James “Jes” Staley, head of JPMorgan Chase & Co.’s investment unit, said the $4 trillion money-market fund industry is the “greatest systemic risk” to the financial system that hasn’t been adequately addressed.

“What keeps me up at night most of anything we do at JPMorgan Asset Management is the money-market fund space,” Staley said at a discussion hosted today by Credit Suisse Group AG in Davos, Switzerland. “One of the things that has to come out and get a lot more attention and discussion is how do we take the systemic risk posed by money funds out of the system?”

JPMorgan Asset Management oversees about $500 billion of money-market funds, Staley said. The funds aren’t allowed to set aside capital to absorb investment losses, leaving no “margin of error” against a potential collapse, he said.

Staley’s remarks follow a set of proposed regulatory changes for the money-market fund industry from the Group of Thirty, an independent policy organization whose members include Treasury Secretary Timothy Geithner and Lawrence Summers, head of the White House’s National Economic Council.

The recommendations, if adopted by regulators, would force money funds to choose between accepting banking-industry controls or giving up accounting rules that help them maintain a stable $1-a-share net asset value, or NAV, which make them the safest investment after bank accounts and Treasury bonds.

Reserve Collapse

The proposals in the Group of Thirty’s Jan. 15 report were made in reaction to the collapse of the $63 billion Reserve Primary Fund in September. Reserve Primary became only the second money fund to drop below $1 a share, or break the buck, because of losses on debt issued by bankrupt Lehman Brothers Holdings Inc.

Reserve Primary’s fall triggered an industrywide run on money-market funds that invest in corporate debt. That, in turn, froze the global commercial-paper market, cutting off a source of short-term capital for thousands of companies.

“The widespread run on money-market mutual funds has underscored the dangers of institutions with no capital, no supervision and no safety net operating as large pools of maturity transformation and liquidity risk,” the report said.

JPMorgan’s Staley blamed money funds for Lehman’s collapse and the near bankruptcy of Bear Stearns Cos. last year. The funds, which typically hold highly rated, short-term debt instruments, were forced to pull their money from the firms when they saw signs of trouble, he said.

‘Brought Down Lehman’

“The people who brought down Lehman and almost Bear Stearns weren’t the banks, they were the money funds,” Staley, 52, said.

David Glocke, head of taxable money-market investments at Valley Forge, Pennsylvania-based Vanguard Group defended the industry.

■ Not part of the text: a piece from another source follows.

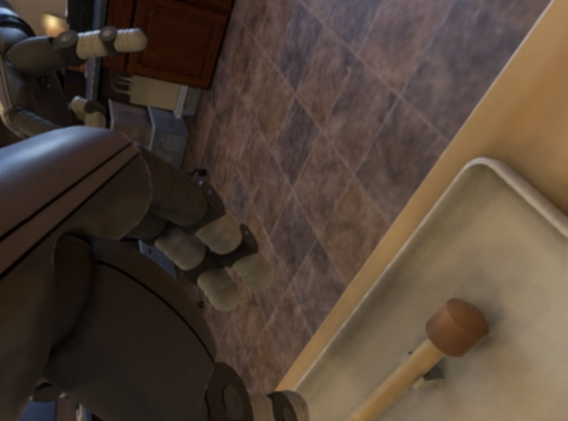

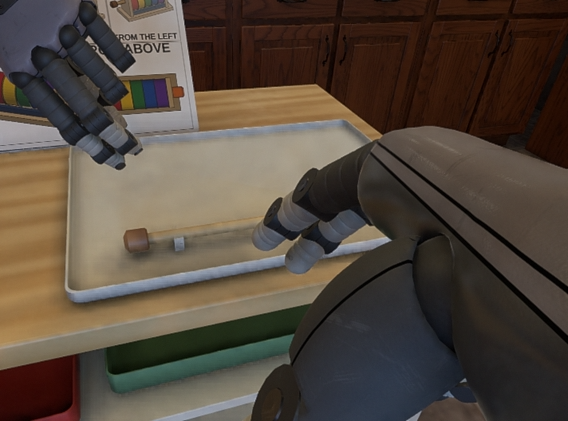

“I’m aware there are those who want to blame the money- market industry for taking away the punch bowl,” he said. “But issuers need to maintain diverse sources of funding.”

The Group of Thirty proposals would require money funds maintaining a $1 NAV to be regulated like banks with similar regulation, supervision and government insurance. If a fund manager didn’t want to reorganize as a special purpose bank, it would have to give up the stable NAV of $1 a share, according to the proposals.

Legal Requirements

Money-market funds regulated by Rule 2a-7 of the Investment Company Act of 1940 strive never to fall below a $1 NAV, preserving investors’ principal while paying interest. Fund investments are restricted to highly rated securities maturing in 13 months or less and don’t have to be marked to market value every day.

Laurence Fink, chief executive officer of BlackRock Inc., the largest publicly traded U.S. asset manager, said he favors the Group of Thirty proposals.

“We believe the money-market business, which is essentially a shadow banking business, should be treated like a banking business with capital charges associated with it, or reserves associated with it,” Fink said in a conference call with analysts Jan. 21.

Paul Schott Stevens, president of the Investment Company Institute, the fund-industry trade group based in Washington, called the idea that money funds crippled Bear Stearns or Lehman “preposterous” and criticized the Group of Thirty’s proposals.

‘Without Any Thought’

“Most of the people who say these things know virtually nothing about how money-market funds are regulated,” he said. “These are extraordinarily far-reaching recommendations that were made without any thought. If we get rid of the current model, what would substitute for it?”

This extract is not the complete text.